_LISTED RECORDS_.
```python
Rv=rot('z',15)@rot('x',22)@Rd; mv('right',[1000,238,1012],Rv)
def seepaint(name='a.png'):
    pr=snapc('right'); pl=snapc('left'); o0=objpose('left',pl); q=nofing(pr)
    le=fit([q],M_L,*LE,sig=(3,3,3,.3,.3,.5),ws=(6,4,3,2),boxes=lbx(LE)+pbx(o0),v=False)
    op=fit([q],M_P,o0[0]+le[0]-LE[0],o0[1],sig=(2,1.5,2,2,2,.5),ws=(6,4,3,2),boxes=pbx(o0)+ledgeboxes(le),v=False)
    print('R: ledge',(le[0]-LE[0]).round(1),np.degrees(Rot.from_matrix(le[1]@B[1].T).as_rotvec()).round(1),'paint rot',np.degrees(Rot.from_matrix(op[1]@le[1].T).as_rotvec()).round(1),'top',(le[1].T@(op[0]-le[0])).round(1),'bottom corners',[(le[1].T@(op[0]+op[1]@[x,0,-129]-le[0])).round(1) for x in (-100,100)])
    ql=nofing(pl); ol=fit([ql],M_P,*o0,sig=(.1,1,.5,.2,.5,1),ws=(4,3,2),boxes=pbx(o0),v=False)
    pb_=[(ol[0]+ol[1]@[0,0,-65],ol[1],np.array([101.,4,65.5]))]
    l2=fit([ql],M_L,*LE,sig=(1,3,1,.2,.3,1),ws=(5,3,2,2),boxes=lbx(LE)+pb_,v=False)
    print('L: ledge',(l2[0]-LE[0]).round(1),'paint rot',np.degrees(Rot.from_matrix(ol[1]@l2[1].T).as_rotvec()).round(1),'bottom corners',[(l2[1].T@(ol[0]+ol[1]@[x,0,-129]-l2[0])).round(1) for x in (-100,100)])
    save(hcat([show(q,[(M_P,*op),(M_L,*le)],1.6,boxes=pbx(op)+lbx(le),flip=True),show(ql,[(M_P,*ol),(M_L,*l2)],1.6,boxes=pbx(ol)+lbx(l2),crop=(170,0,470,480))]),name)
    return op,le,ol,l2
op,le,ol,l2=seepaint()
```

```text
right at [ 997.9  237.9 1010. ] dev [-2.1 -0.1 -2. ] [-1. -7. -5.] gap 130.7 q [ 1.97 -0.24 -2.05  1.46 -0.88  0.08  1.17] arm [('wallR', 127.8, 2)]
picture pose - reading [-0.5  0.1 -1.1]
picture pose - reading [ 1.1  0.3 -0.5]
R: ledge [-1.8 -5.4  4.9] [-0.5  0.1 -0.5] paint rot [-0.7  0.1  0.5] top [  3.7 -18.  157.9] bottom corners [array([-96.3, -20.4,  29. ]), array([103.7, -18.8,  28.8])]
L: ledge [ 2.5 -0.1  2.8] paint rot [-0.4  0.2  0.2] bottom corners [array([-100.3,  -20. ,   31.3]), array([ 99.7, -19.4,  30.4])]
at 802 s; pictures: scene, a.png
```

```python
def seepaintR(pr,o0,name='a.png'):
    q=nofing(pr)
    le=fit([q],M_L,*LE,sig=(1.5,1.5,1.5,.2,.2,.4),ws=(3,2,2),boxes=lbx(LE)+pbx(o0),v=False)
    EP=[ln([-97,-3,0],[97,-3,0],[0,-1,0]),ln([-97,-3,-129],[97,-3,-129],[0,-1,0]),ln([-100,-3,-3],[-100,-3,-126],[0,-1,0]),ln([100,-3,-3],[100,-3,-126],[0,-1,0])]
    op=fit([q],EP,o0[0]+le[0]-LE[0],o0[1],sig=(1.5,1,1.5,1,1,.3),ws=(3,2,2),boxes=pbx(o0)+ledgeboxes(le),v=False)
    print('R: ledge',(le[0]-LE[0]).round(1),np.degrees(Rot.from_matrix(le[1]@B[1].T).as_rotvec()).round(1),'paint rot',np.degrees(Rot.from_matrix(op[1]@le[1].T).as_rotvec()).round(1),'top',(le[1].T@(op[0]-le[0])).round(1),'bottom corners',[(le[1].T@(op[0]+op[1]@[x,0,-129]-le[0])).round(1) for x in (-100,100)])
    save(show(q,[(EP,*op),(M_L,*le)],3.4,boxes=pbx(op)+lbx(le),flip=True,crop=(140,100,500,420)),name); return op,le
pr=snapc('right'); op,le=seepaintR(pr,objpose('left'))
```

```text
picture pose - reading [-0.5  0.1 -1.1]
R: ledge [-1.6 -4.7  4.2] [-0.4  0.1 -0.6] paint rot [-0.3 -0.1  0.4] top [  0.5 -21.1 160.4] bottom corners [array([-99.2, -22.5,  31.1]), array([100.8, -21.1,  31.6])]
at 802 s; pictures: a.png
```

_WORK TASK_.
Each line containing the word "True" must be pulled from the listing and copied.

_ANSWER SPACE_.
    save(hcat([show(q,[(M_P,*op),(M_L,*le)],1.6,boxes=pbx(op)+lbx(le),flip=True),show(ql,[(M_P,*ol),(M_L,*l2)],1.6,boxes=pbx(ol)+lbx(l2),crop=(170,0,470,480))]),name)
    save(show(q,[(EP,*op),(M_L,*le)],3.4,boxes=pbx(op)+lbx(le),flip=True,crop=(140,100,500,420)),name); return op,le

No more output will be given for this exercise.